How To Be An Agnostic

I recall Zadie Smith writing about the joy of good readers, as opposed to good writers, I think in this piece. I understood the joy of a sympathetic reader reviewer, in this review by Timothy McDermott in the current TLS of How To Be An Agnostic. It seemed, under his eye, the book achieved all it might ever manage to do. It’s brief, so forgive me if I cite it in full.

‘How to’ presumes ‘why’. A course in how to survive in the wilderness presumes people want to survive there (the why) and offers them skills and techniques to do so. Mark Vernon asks ‘how to be an agnostic’, when neither the ‘why’ nor the techniques on offer are so clear-cut.
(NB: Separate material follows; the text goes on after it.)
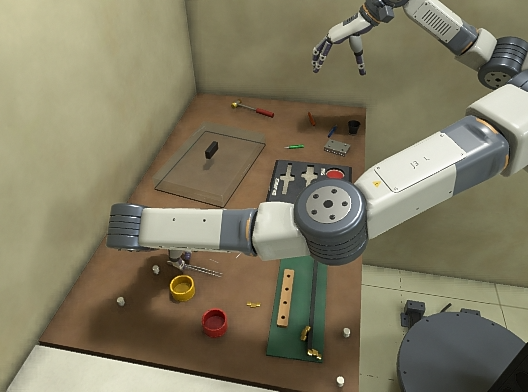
Vernon first recommends agnosticism as a desirable human virtue, appealing to Socrates’ passionate spiritual quest to know oneself humanely and modestly, resisting the twin pitfalls of scientific and religious certainty. Knowing must become a service to, rather than a mastery of, the things we know, marked by patience and sensitivity, fragility and vulnerability. Vernon’s book is a plea for such virtues rather than a manual of techniques, though he mentions in passing Socratic questioning and the mindfulness techniques of the Buddha.

Indeed the book is gently autobiographical, though not so much a chronicle of events – Vernon has been successively an Anglican priest, then a declared atheist, then someone disillusioned by both religion and irreligion – as the record of a path taken by a mind, a voyage around ‘God’, for want of a better name.

There are brilliantly perceptive and sympathetic chapters on ‘How Science Does God’ and ‘Science on Ethics’, examining the positions taken by scientists (mainly cosmologists) since Newton and in our own day – figures including Steven Weinberg, Martin Rees, Eugene Wigner, Roger Penrose, Paul Davies, John Polkinghorne, Thomas Kuhn and Karl Popper. And two later chapters explore the agnosticism of Christian theologians, in particular Aquinas, Nicholas of Cusa and Pascal. The path Vernon traversed has led him to his present passionate commitment to a ‘learned ignorance’, respecting the limits of human knowing, and convinced that God lies beyond those limits, beyond the certainties of either religion or atheism.

I think the path will lead onwards. Are there not also limits to human not-knowing? Aristotle says that the mark of an educated man is to require in every field as much certainty as the nature of the matter allows. And Aquinas’s agnosticism is companion to a calm certainty: other philosophers, as Herbert McCabe puts it, know what they mean by God but doubt whether he exists, whereas Aquinas has no doubt that something we call ‘God’ exists, but doesn’t know what that is. And his ‘learned ignorance’ of what God is requires total clarity about what God is not.